Der Ring und das Stück hatten den Gefühlen einen solchen Schwung gegeben, daß die bisherige Stimmung nicht aufrechtzuerhalten war. Der Dichter erhob sich, stammelte seinen Dank, der Kardinal umarmte ihn, dann ging er. Der Kammerdiener folgte ihm, reichte ihm draußen seinen Hut – es war Lelios Hut – und sah ihn an. Der Dichter sah ihn wieder an; er wußte nicht, was der Diener meinte. Dann öffnete der Diener die Hand.

Dem Dichter fuhr es heiß durch den ganzen Körper. Er hatte an Jabot und Uhr, an Tabaksdose und Spitzenmanschetten gedacht, aber er hatte nicht daran gedacht, sich einen Paolo zu borgen als Trinkgeld für den Diener. Er hatte nichts in der Tasche, nicht einen einzigen elenden Bajocco. Es schien ihm, als bemerkte er ein leichtes Grinsen im Gesicht des Dieners. Da zog er den kostbaren Ring vom Finger, den Ring, den er hatte verkaufen wollen, um den Drucker zu bezahlen, reichte ihn mit entschlossener Bewegung dem Diener und sagte kalt: »Behalten Sie diesen Ring zum Andenken!« Aber nun machte der Diener erst Augen!

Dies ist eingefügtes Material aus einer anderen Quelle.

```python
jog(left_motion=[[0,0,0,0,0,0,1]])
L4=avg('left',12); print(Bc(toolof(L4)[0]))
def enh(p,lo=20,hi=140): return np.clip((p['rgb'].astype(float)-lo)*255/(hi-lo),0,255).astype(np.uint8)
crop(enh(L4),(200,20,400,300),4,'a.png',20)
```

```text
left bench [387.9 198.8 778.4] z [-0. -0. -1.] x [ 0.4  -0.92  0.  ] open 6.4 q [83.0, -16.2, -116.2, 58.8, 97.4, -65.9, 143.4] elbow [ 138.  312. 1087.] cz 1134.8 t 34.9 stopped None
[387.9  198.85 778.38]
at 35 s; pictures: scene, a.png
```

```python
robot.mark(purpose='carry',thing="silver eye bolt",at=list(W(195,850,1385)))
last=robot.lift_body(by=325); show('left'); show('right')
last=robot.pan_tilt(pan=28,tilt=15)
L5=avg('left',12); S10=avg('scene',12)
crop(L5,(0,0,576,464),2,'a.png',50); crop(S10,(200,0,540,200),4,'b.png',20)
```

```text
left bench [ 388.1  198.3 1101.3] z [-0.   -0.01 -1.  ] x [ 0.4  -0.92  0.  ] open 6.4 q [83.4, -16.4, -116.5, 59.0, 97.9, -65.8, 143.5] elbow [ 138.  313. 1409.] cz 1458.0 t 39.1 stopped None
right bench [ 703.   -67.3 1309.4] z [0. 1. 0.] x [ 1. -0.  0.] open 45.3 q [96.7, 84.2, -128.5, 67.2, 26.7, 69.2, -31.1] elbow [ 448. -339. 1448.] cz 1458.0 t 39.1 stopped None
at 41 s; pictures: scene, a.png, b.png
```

Der Dichter pflegte zu sagen: »Ich habe keine Überzeugungen. Wenn es mir vorteilhaft ist, so werde ich Mohammedaner. Nur eines kann ich nicht: Ich kann nicht von einem schlechten Stück sagen, daß es gut ist.«

Und das Stück des Kardinals war schlecht, wenigstens hielt es der Dichter für schlecht; manche Menschen behaupten, daß Dichter immer die Stücke der anderen für schlecht halten. Natürlich konnte er es mit seinen Überzeugungen nicht vereinbaren, es dem Direktor zu empfehlen, ja, es ihm nur zu überreichen, trotzdem der es, weil es doch von einem Kardinal war, auch ohne die Empfehlung des Dichters gespielt hätte. Und so kann man sich denn nicht wundern, wenn er von dem Kardinal keinen zweiten Diamantring bekam; und das ist der Grund, weshalb die Dramen des Dichters nicht gedruckt wurden; und weil sie nicht gedruckt wurden, so sind sie vergessen, und selbst der Name des Dichters ist vergessen, deshalb hat er noch nicht einmal in dieser Geschichte einen.